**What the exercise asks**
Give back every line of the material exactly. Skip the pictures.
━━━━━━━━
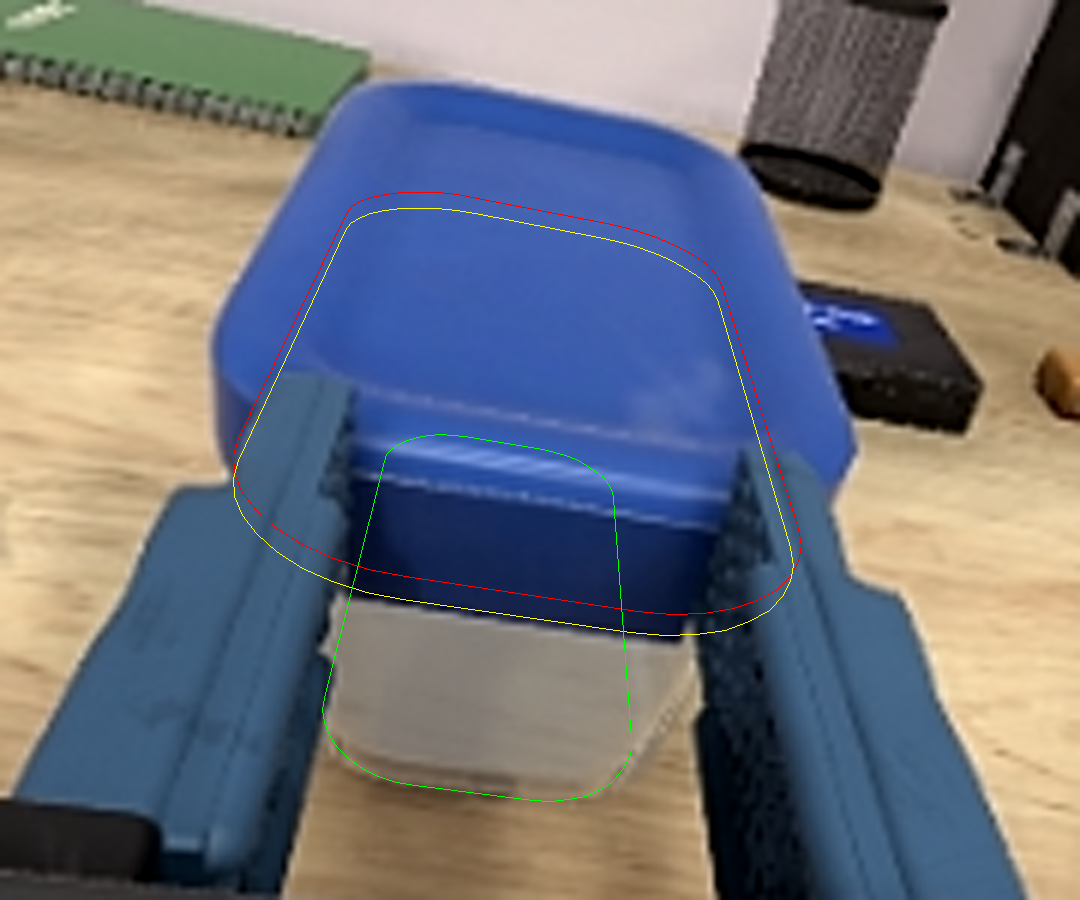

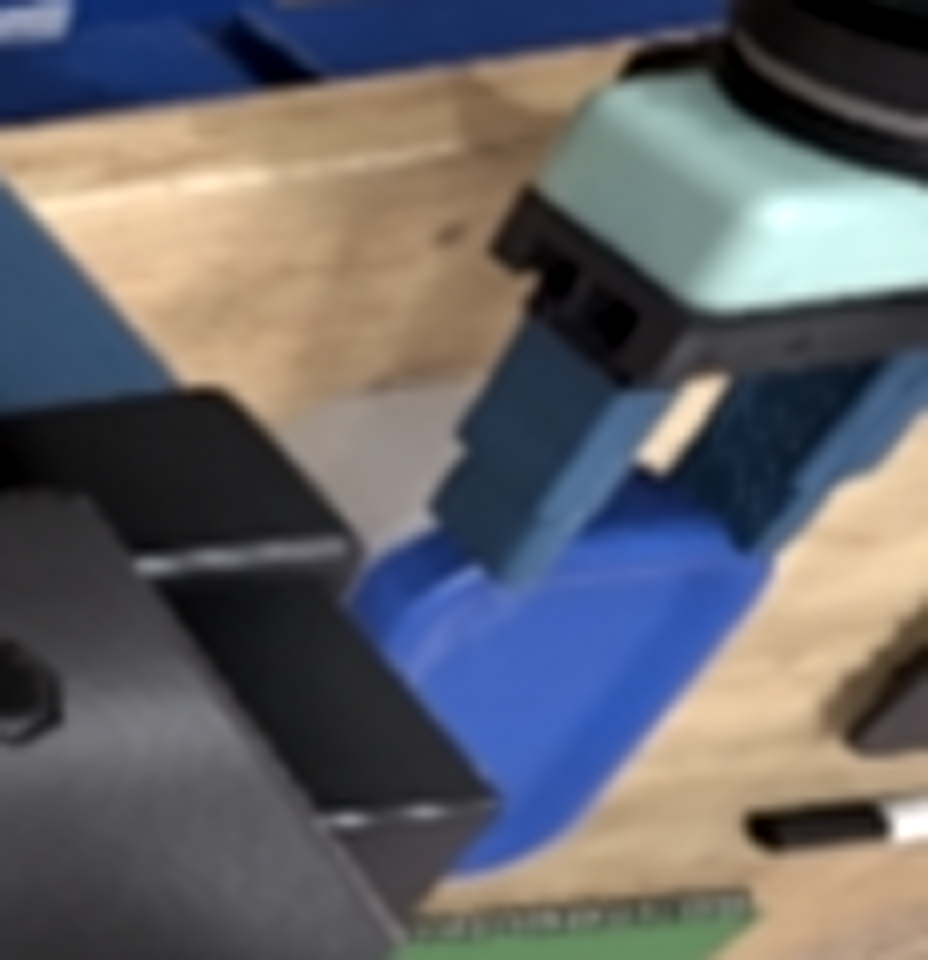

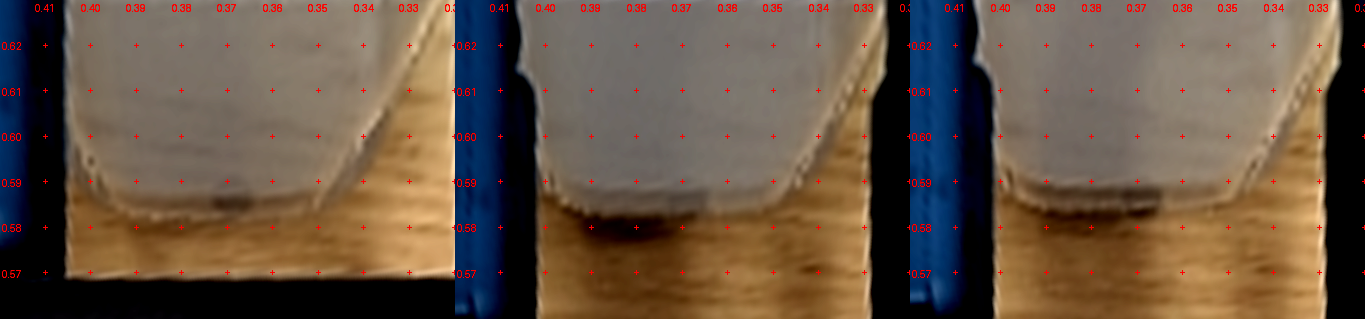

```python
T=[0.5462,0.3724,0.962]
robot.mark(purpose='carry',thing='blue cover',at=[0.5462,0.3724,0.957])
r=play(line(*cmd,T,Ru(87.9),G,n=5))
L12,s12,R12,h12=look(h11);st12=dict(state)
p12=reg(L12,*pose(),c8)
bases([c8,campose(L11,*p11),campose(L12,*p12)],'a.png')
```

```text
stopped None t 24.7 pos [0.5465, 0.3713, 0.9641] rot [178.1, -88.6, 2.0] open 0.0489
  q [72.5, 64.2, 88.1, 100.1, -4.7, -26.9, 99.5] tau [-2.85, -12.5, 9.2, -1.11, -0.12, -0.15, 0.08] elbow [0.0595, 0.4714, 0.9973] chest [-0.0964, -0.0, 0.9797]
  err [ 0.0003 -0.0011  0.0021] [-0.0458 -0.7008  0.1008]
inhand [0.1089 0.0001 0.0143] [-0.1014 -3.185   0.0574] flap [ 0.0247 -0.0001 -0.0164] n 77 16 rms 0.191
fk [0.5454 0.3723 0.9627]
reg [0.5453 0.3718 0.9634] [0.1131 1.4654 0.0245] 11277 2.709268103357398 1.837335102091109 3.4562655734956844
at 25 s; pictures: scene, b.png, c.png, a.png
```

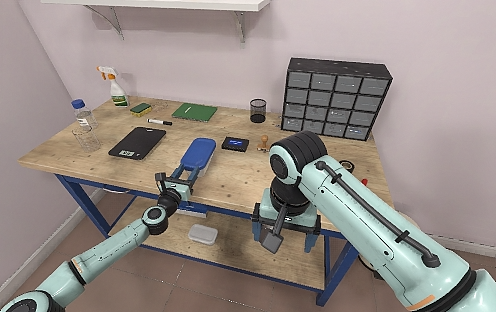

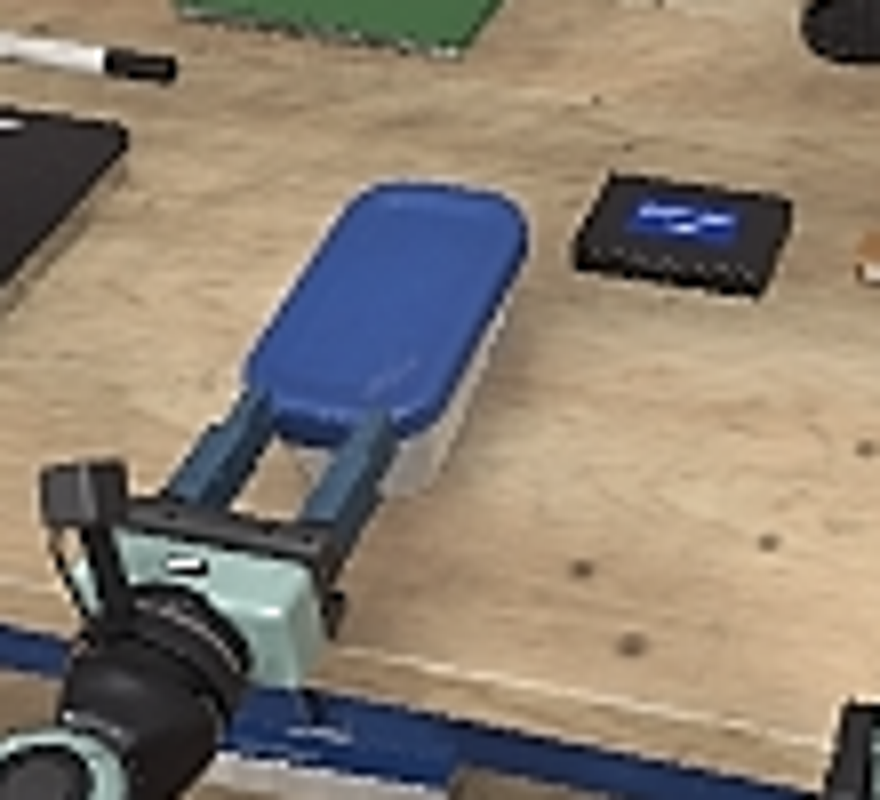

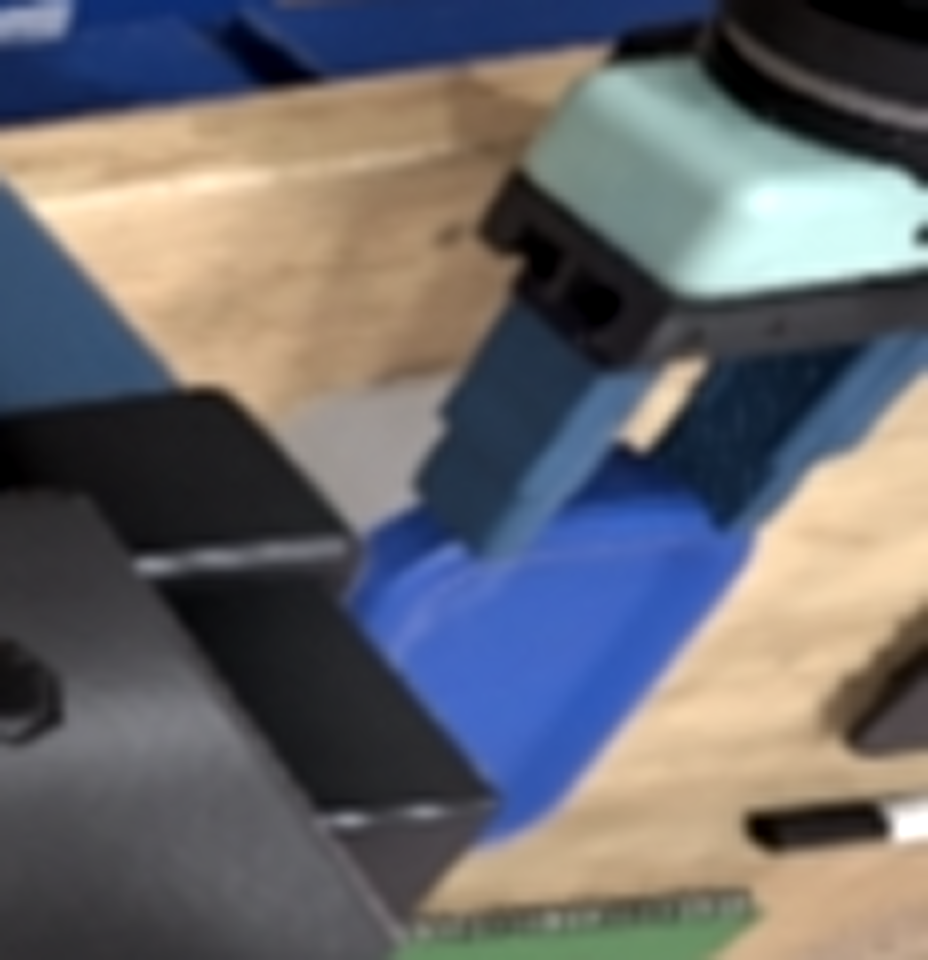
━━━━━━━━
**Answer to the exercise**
```python
T=[0.5462,0.3724,0.962]
robot.mark(purpose='carry',thing='blue cover',at=[0.5462,0.3724,0.957])
r=play(line(*cmd,T,Ru(87.9),G,n=5))
L12,s12,R12,h12=look(h11);st12=dict(state)
p12=reg(L12,*pose(),c8)
bases([c8,campose(L11,*p11),campose(L12,*p12)],'a.png')
```

```text
stopped None t 24.7 pos [0.5465, 0.3713, 0.9641] rot [178.1, -88.6, 2.0] open 0.0489
  q [72.5, 64.2, 88.1, 100.1, -4.7, -26.9, 99.5] tau [-2.85, -12.5, 9.2, -1.11, -0.12, -0.15, 0.08] elbow [0.0595, 0.4714, 0.9973] chest [-0.0964, -0.0, 0.9797]
  err [ 0.0003 -0.0011  0.0021] [-0.0458 -0.7008  0.1008]
inhand [0.1089 0.0001 0.0143] [-0.1014 -3.185   0.0574] flap [ 0.0247 -0.0001 -0.0164] n 77 16 rms 0.191
fk [0.5454 0.3723 0.9627]
reg [0.5453 0.3718 0.9634] [0.1131 1.4654 0.0245] 11277 2.709268103357398 1.837335102091109 3.4562655734956844
at 25 s; pictures: scene, b.png, c.png, a.png
```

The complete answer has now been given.